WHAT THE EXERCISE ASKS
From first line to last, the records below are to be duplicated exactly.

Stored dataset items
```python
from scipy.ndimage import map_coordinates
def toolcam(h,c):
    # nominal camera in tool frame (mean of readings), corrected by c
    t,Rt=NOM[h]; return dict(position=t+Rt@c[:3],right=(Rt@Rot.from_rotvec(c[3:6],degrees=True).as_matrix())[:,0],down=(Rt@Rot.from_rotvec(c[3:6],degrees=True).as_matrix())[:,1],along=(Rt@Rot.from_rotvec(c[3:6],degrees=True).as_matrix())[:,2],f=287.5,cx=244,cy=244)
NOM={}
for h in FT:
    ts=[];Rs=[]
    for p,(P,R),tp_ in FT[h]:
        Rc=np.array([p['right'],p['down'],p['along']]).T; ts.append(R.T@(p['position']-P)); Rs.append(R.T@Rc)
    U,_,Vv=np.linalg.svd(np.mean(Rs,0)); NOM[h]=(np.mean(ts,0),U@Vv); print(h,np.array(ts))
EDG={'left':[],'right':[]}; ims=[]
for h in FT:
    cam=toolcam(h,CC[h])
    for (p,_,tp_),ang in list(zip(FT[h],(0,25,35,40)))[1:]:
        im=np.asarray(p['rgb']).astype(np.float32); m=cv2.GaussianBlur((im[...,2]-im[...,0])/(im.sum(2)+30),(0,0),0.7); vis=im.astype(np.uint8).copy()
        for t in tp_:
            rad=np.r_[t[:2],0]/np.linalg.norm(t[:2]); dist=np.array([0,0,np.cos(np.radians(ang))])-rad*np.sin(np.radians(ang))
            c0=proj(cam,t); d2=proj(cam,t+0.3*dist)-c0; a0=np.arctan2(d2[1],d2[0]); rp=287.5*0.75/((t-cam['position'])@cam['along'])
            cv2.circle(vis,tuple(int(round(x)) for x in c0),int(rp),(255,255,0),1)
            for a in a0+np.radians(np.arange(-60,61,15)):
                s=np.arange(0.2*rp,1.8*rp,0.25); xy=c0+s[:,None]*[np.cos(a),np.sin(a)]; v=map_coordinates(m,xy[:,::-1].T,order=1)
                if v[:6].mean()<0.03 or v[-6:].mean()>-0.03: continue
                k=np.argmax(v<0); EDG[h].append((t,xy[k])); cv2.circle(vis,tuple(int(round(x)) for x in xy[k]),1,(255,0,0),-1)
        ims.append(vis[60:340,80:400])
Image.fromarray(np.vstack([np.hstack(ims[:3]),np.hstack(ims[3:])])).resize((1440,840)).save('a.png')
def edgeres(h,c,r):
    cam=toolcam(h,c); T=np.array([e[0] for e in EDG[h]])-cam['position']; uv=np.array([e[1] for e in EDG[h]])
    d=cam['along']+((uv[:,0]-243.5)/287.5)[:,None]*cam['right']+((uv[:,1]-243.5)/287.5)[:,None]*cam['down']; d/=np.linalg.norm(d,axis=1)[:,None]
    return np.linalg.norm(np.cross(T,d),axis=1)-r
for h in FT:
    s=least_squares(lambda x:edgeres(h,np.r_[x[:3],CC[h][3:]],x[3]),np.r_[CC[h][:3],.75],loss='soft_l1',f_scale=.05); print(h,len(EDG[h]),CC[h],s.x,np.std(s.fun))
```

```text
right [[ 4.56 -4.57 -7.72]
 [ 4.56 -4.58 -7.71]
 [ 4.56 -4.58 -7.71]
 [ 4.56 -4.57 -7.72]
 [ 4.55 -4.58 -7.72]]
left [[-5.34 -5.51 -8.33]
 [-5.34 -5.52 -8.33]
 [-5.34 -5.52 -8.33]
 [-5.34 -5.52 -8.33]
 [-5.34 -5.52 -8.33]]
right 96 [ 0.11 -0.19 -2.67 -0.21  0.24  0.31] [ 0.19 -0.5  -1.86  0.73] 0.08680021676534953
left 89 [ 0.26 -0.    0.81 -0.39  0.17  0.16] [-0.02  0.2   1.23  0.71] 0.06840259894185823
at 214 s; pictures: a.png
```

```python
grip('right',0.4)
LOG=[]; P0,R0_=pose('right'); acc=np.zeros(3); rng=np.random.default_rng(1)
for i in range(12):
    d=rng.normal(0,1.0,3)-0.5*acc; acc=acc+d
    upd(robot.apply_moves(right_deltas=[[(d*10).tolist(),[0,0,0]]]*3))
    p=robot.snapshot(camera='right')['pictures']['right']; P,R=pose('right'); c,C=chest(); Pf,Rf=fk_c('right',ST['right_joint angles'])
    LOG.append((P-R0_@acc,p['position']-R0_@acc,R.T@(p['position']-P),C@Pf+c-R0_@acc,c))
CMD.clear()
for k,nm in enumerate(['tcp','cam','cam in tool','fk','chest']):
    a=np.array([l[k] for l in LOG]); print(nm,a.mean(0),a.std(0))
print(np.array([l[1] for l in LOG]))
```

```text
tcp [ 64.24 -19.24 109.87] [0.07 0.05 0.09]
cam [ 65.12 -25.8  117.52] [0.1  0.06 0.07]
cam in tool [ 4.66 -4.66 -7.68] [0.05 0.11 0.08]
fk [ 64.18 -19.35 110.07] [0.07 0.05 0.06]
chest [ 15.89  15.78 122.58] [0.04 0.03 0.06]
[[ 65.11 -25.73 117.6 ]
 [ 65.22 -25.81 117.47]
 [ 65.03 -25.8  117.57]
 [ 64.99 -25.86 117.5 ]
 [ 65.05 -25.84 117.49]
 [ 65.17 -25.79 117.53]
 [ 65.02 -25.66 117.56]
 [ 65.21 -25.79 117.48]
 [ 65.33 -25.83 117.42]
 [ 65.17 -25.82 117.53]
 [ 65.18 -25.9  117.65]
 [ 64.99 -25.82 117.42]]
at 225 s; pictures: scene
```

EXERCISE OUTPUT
```python
from scipy.ndimage import map_coordinates
def toolcam(h,c):
    # nominal camera in tool frame (mean of readings), corrected by c
    t,Rt=NOM[h]; return dict(position=t+Rt@c[:3],right=(Rt@Rot.from_rotvec(c[3:6],degrees=True).as_matrix())[:,0],down=(Rt@Rot.from_rotvec(c[3:6],degrees=True).as_matrix())[:,1],along=(Rt@Rot.from_rotvec(c[3:6],degrees=True).as_matrix())[:,2],f=287.5,cx=244,cy=244)
NOM={}
for h in FT:
    ts=[];Rs=[]
    for p,(P,R),tp_ in FT[h]:
        Rc=np.array([p['right'],p['down'],p['along']]).T; ts.append(R.T@(p['position']-P)); Rs.append(R.T@Rc)
    U,_,Vv=np.linalg.svd(np.mean(Rs,0)); NOM[h]=(np.mean(ts,0),U@Vv); print(h,np.array(ts))
EDG={'left':[],'right':[]}; ims=[]
for h in FT:
    cam=toolcam(h,CC[h])
    for (p,_,tp_),ang in list(zip(FT[h],(0,25,35,40)))[1:]:
        im=np.asarray(p['rgb']).astype(np.float32); m=cv2.GaussianBlur((im[...,2]-im[...,0])/(im.sum(2)+30),(0,0),0.7); vis=im.astype(np.uint8).copy()
        for t in tp_:
            rad=np.r_[t[:2],0]/np.linalg.norm(t[:2]); dist=np.array([0,0,np.cos(np.radians(ang))])-rad*np.sin(np.radians(ang))
            c0=proj(cam,t); d2=proj(cam,t+0.3*dist)-c0; a0=np.arctan2(d2[1],d2[0]); rp=287.5*0.75/((t-cam['position'])@cam['along'])
            cv2.circle(vis,tuple(int(round(x)) for x in c0),int(rp),(255,255,0),1)
            for a in a0+np.radians(np.arange(-60,61,15)):
                s=np.arange(0.2*rp,1.8*rp,0.25); xy=c0+s[:,None]*[np.cos(a),np.sin(a)]; v=map_coordinates(m,xy[:,::-1].T,order=1)
                if v[:6].mean()<0.03 or v[-6:].mean()>-0.03: continue
                k=np.argmax(v<0); EDG[h].append((t,xy[k])); cv2.circle(vis,tuple(int(round(x)) for x in xy[k]),1,(255,0,0),-1)
        ims.append(vis[60:340,80:400])
Image.fromarray(np.vstack([np.hstack(ims[:3]),np.hstack(ims[3:])])).resize((1440,840)).save('a.png')
def edgeres(h,c,r):
    cam=toolcam(h,c); T=np.array([e[0] for e in EDG[h]])-cam['position']; uv=np.array([e[1] for e in EDG[h]])
    d=cam['along']+((uv[:,0]-243.5)/287.5)[:,None]*cam['right']+((uv[:,1]-243.5)/287.5)[:,None]*cam['down']; d/=np.linalg.norm(d,axis=1)[:,None]
    return np.linalg.norm(np.cross(T,d),axis=1)-r
for h in FT:
    s=least_squares(lambda x:edgeres(h,np.r_[x[:3],CC[h][3:]],x[3]),np.r_[CC[h][:3],.75],loss='soft_l1',f_scale=.05); print(h,len(EDG[h]),CC[h],s.x,np.std(s.fun))
```

```text
right [[ 4.56 -4.57 -7.72]
 [ 4.56 -4.58 -7.71]
 [ 4.56 -4.58 -7.71]
 [ 4.56 -4.57 -7.72]
 [ 4.55 -4.58 -7.72]]
left [[-5.34 -5.51 -8.33]
 [-5.34 -5.52 -8.33]
 [-5.34 -5.52 -8.33]
 [-5.34 -5.52 -8.33]
 [-5.34 -5.52 -8.33]]
right 96 [ 0.11 -0.19 -2.67 -0.21  0.24  0.31] [ 0.19 -0.5  -1.86  0.73] 0.08680021676534953
left 89 [ 0.26 -0.    0.81 -0.39  0.17  0.16] [-0.02  0.2   1.23  0.71] 0.06840259894185823
at 214 s; pictures: a.png
```

```python
grip('right',0.4)
LOG=[]; P0,R0_=pose('right'); acc=np.zeros(3); rng=np.random.default_rng(1)
for i in range(12):
    d=rng.normal(0,1.0,3)-0.5*acc; acc=acc+d
    upd(robot.apply_moves(right_deltas=[[(d*10).tolist(),[0,0,0]]]*3))
    p=robot.snapshot(camera='right')['pictures']['right']; P,R=pose('right'); c,C=chest(); Pf,Rf=fk_c('right',ST['right_joint angles'])
    LOG.append((P-R0_@acc,p['position']-R0_@acc,R.T@(p['position']-P),C@Pf+c-R0_@acc,c))
CMD.clear()
for k,nm in enumerate(['tcp','cam','cam in tool','fk','chest']):
    a=np.array([l[k] for l in LOG]); print(nm,a.mean(0),a.std(0))
print(np.array([l[1] for l in LOG]))
```

```text
tcp [ 64.24 -19.24 109.87] [0.07 0.05 0.09]
cam [ 65.12 -25.8  117.52] [0.1  0.06 0.07]
cam in tool [ 4.66 -4.66 -7.68] [0.05 0.11 0.08]
fk [ 64.18 -19.35 110.07] [0.07 0.05 0.06]
chest [ 15.89  15.78 122.58] [0.04 0.03 0.06]
[[ 65.11 -25.73 117.6 ]
 [ 65.22 -25.81 117.47]
 [ 65.03 -25.8  117.57]
 [ 64.99 -25.86 117.5 ]
 [ 65.05 -25.84 117.49]
 [ 65.17 -25.79 117.53]
 [ 65.02 -25.66 117.56]
 [ 65.21 -25.79 117.48]
 [ 65.33 -25.83 117.42]
 [ 65.17 -25.82 117.53]
 [ 65.18 -25.9  117.65]
 [ 64.99 -25.82 117.42]]
at 225 s; pictures: scene
```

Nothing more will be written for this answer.